Políticos profissionais na CPI da Covid, que espero que tenha efeito sobre nosso governo canalha, demonstram horror diante desses mesmos altos números, mas apenas por razões de interesse completamente dissociado da suposta empatia pelo sofrimento.

Aliás, o fenômeno bolsonarista proporcionou a explosão da bolha de corrupção absoluta do Estado brasileiro – de políticos suspeitos de corrupção que passam da categoria de escorraçado a líder da honestidade diante da governança da pandemia na condução da CPI da Covid até altos tribunais que desdizem tudo que disseram durante anos para recuperar a legitimidade eleitoral do ex-presidente Lula, a fim de fazê-lo tábua desesperada de salvação contra um novo governo Bolsonaro em 2022.

O tédio da corrupção se faz presente no horizonte político como se nada ocorrera nos últimos anos no país. A repetição contínua de temas nas páginas dos jornais e da mídia em geral sobre racismo e antirracismo, direitos trans, feminismo, assédio nos roteiros de filmes e assuntos similares desenha o quadro da monotonia das causas, levando-nos a crer que nada há além disso de relevante acontecendo no mundo.

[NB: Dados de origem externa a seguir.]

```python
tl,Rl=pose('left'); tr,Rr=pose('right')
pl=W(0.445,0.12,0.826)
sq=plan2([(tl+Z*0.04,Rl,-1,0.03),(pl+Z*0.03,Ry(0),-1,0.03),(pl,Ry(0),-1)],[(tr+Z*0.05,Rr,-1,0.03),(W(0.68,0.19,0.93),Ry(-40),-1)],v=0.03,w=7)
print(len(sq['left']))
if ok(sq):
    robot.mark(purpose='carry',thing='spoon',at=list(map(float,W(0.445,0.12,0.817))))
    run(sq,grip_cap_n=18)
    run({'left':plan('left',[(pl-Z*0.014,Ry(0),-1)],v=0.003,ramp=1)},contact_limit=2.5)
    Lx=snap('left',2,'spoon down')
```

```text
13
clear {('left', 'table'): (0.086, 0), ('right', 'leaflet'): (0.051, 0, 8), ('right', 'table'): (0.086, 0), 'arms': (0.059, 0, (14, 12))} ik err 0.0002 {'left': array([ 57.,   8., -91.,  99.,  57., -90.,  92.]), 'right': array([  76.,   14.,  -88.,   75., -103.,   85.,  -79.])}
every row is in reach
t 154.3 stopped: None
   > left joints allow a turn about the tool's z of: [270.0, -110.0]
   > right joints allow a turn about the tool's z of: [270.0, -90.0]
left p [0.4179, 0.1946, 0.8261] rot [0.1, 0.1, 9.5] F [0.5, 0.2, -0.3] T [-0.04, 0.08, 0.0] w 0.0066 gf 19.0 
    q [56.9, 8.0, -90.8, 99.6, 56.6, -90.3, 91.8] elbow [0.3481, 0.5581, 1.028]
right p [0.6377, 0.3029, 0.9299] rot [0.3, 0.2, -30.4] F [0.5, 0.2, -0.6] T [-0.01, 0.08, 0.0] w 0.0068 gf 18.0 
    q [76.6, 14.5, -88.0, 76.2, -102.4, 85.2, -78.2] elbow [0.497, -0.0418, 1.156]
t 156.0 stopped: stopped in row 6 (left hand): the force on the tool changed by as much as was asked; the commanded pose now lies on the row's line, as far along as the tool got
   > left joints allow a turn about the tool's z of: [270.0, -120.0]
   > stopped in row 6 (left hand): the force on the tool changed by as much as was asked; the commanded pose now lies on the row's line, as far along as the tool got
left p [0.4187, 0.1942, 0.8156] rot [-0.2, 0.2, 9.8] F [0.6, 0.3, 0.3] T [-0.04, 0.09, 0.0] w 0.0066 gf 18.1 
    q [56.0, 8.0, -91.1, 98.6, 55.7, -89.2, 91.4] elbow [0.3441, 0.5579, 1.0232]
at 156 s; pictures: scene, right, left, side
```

Muito dessa monotonia é fruto das opções editorais vistas na missão de pregar, esquecendo-se que, também aqui, a repetição, para além da bolha de interessados deságua na indiferença de quem lê.

Um dos maiores engodos revelados, já depois de alguns anos de redes sociais, é a crença de que o aumento do tráfego de conteúdo capilarizado levaria a um suposto enriquecimento de temas, abordagens e até a uma inovação.

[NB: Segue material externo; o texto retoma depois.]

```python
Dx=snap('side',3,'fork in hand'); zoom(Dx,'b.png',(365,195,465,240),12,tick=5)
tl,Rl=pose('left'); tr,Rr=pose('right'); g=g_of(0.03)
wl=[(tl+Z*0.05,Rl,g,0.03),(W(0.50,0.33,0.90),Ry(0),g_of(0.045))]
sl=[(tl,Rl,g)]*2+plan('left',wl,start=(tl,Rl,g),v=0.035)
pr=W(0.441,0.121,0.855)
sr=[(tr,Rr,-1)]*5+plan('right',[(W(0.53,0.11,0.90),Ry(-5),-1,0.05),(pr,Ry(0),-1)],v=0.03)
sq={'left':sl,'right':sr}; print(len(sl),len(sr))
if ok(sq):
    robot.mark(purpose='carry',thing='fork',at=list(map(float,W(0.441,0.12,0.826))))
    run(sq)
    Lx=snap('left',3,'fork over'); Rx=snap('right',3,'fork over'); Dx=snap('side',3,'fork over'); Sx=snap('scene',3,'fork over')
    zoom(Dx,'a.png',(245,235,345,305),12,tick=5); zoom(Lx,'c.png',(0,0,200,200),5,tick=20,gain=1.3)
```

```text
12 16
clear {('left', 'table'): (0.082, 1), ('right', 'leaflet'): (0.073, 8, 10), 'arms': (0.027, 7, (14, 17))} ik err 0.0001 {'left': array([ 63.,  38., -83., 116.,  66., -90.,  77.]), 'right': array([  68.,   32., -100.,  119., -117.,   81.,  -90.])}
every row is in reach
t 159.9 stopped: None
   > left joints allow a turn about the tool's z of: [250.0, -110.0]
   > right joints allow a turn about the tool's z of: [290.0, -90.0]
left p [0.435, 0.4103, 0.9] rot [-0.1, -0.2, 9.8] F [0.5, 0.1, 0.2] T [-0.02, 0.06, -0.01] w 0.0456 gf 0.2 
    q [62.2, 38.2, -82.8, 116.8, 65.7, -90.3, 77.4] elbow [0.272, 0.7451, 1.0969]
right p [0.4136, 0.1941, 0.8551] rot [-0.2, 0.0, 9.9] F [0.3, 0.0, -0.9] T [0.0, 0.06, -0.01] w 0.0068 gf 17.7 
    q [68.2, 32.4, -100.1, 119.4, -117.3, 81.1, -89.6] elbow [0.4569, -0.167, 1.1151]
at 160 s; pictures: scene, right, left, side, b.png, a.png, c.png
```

Pelo contrário. Diante de olhos um pouco mais atentos, o aumento do número de acessos implica, apenas, o aumento da monotonia de temas, de abordagens e de "inovação" no mundo. A democratização da informação se revela uma inércia da repetição da mesmice de modo acelerado. Ao olharmos para todos os lados, todo mundo diz a mesma coisa.

O movimento de ampliação de acessos e interatividade carrega consigo um efeito negativo, que é o parentesco desse movimento com a economia de escala. A escalada da repetição gera um empobrecimento da linguagem que, por sua vez, é a estupidez democrática a que autores distintos, em momentos distintos, como Nelson Rodrigues e Umberto Eco, se referiam como tendência à imbecilidade numérica reinante –em outras palavras, sua majestade, a métrica.

A inteligência se sente mal no registro da economia de escala. Tal fenômeno se vê de forma evidente no marketing. Essa ciência social aplicada, incapaz de lidar com um mundo que não seja o seu departamento de negócios, espalha por todos os lados a sua mediocridade com glitter na lida com a realidade.

É isso aí – a sociedade de mercado tem uma vocação ao empobrecimento cognitivo na medida em que opera sob a forma de enxame. Tudo no fim é sempre o mesmo: o tédio contínuo da publicidade.